My adoration continued unabated and unexpressed into high school, and in tenth year she left. I met her briefly again at a train station a year later. I said hello, and then she was gone.

I was shy for years afterwards, but thankfully time, hormones, and a growing awareness introduced me to love. But it was a rocky road to get there, and I sometimes wonder how easier life would have been had I seen that turning point when it was presented to me, and had possessed the courage to follow it up.

There will be turning points in our life and we need see them.

Sure, sometimes we need courage to stay on the path we are on, but I’m talking about the turning points that promise to move us forward, the ones that get us off the drab, comfortable path that will only take us to Drabber.

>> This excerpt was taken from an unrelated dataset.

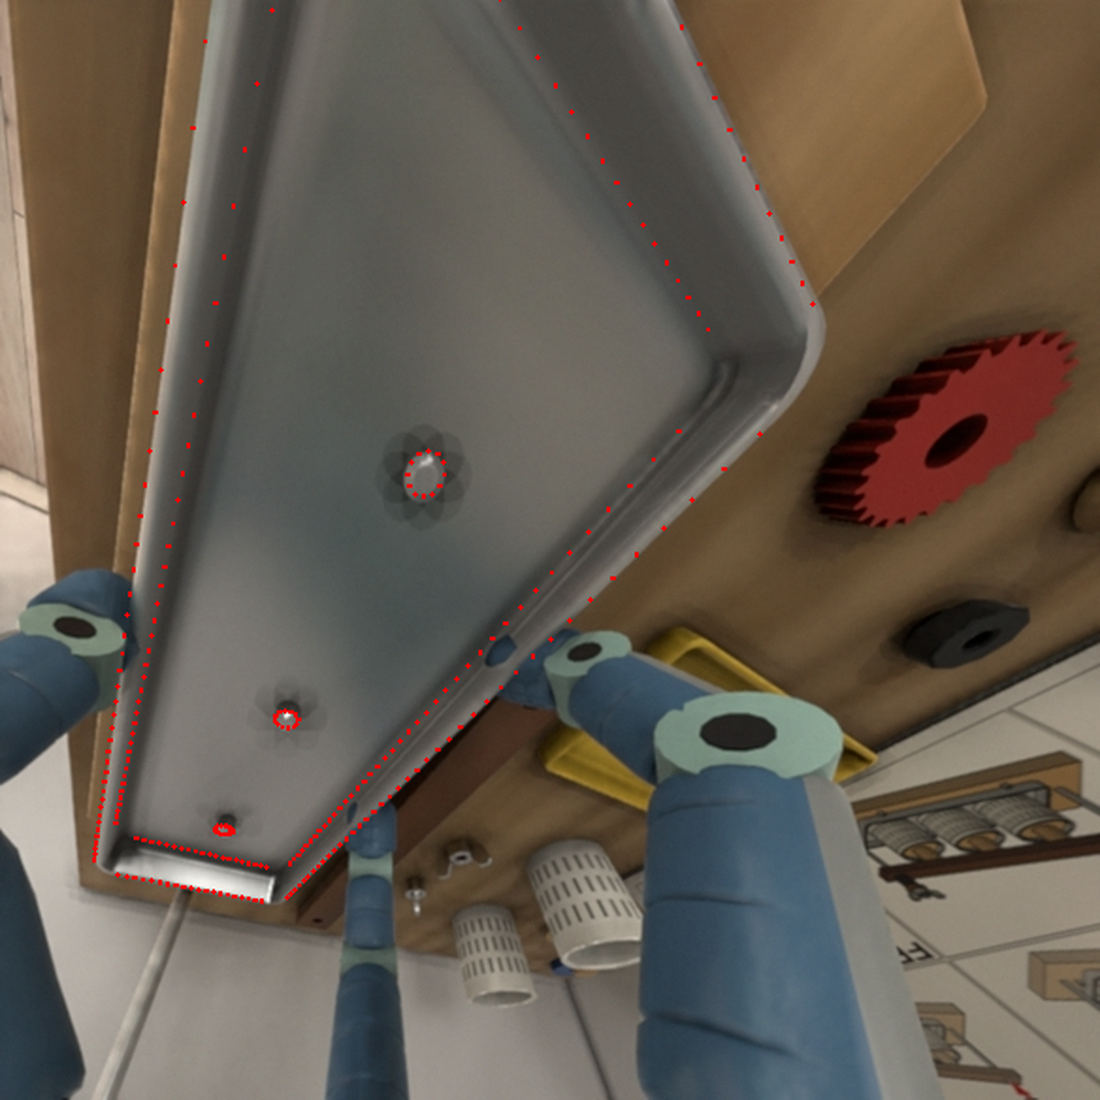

When we are presented with a turning point often we are tempted to ignore it, because the old path feels safe. That old path allows us to feel that we can handle life. Yet, it only lets us feel that we can handle our particular life.

When we create for ourselves a life that is safe – a safe home, safe job, safe routine – we need to remember our pygmy twins: happiness doesn’t come from making ourselves safe, it comes from engaging in life and feeling we can handle it. That’s when we are rewarded with core happiness.

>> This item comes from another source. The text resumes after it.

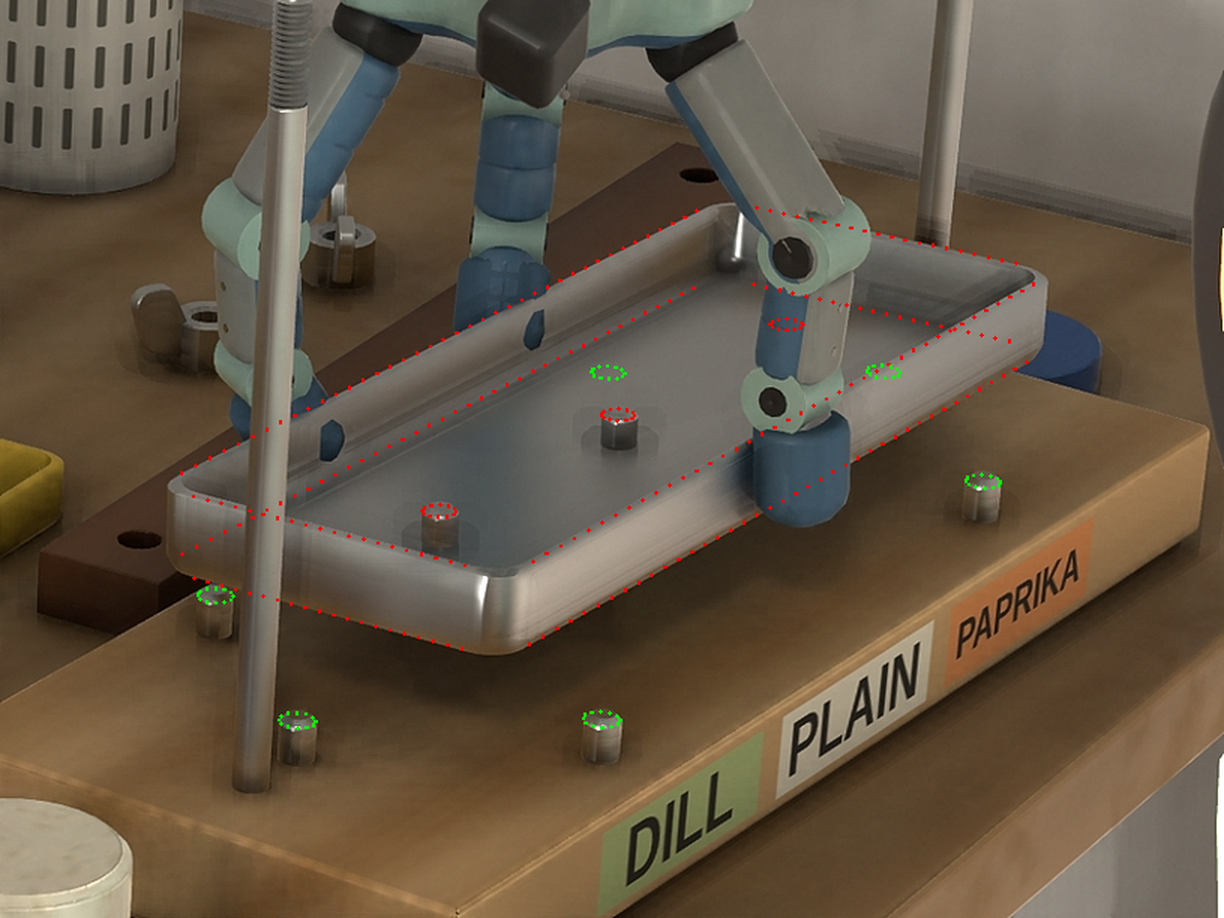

‘A ship is safe in harbour, but that’s not what ships are for.’


How many of us living in a safe, comfortable Western society have lost the balance? How many of us have become too afraid to take risks, too afraid to venture into the world?

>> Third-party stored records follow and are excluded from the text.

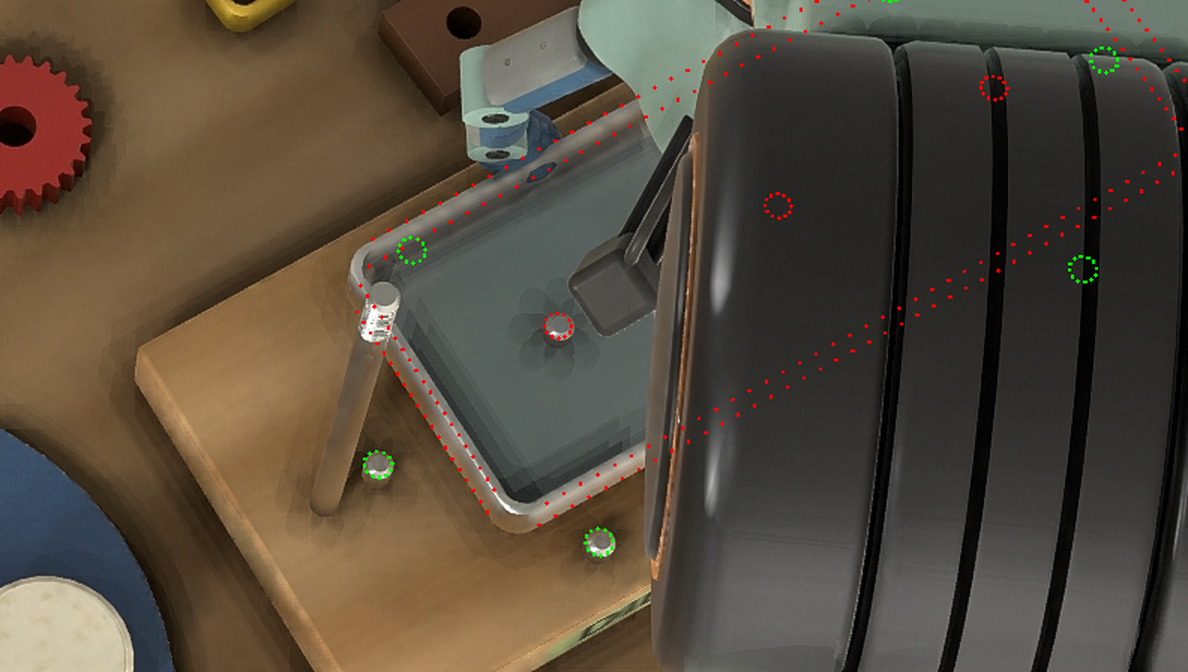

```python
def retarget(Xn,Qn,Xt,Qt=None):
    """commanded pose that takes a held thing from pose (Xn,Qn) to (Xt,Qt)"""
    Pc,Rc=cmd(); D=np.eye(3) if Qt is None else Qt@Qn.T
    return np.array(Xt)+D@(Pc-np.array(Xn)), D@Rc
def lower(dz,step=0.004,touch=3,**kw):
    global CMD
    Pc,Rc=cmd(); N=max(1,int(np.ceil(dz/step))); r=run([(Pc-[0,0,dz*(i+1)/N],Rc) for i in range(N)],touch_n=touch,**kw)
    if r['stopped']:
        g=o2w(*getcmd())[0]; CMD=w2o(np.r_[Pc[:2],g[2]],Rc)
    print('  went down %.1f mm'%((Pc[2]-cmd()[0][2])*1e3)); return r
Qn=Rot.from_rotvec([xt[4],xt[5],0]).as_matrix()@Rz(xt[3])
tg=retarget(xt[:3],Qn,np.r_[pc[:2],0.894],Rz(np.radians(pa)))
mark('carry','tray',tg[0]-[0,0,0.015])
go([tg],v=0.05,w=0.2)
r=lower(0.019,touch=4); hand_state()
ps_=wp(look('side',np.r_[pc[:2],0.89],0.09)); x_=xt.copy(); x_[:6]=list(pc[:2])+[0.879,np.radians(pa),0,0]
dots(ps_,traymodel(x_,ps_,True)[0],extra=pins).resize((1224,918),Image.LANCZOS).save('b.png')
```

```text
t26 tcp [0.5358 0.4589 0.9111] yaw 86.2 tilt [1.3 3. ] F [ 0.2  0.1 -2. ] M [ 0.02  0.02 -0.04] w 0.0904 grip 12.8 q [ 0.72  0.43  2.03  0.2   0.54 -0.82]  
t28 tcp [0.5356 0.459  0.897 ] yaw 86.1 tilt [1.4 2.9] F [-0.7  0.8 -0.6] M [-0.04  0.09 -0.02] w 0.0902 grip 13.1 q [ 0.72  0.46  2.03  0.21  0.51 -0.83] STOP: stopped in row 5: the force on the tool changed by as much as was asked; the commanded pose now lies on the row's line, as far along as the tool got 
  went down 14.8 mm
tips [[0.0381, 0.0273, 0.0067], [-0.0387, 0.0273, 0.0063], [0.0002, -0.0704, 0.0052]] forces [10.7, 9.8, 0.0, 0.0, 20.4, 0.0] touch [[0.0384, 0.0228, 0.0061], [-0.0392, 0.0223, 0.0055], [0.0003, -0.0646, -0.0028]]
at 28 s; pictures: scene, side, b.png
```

When I say ‘venture into the world’ I mean: asking for promotions, asking for dates, sticking up for someone, engaging in interests that might be mocked, voluntarily enduring hardship, telling someone you like them, sacrificing comfort for change . . .

Choosing to remain in our comfort zone means we forgo the opportunity to gain confidence in ourselves; we lose the opportunity to discover we can handle life.

This section is about dealing with fear. Every time we move through fear we become a little stronger, a little more confident in our ability to handle the world. A little more resilient.

‘Each risk you take, each time you move out of what feels comfortable, you become more powerful. As your power builds, so does your confidence, so that stretching your comfort zone becomes easier and easier, despite any fear you may be experiencing.’
Susan Jeffers, from ‘Feel the Fear and Do it Anyway’.

‘The important thing is: To be able at any moment to sacrifice what we are for what we could become.’  

Charles DuBois.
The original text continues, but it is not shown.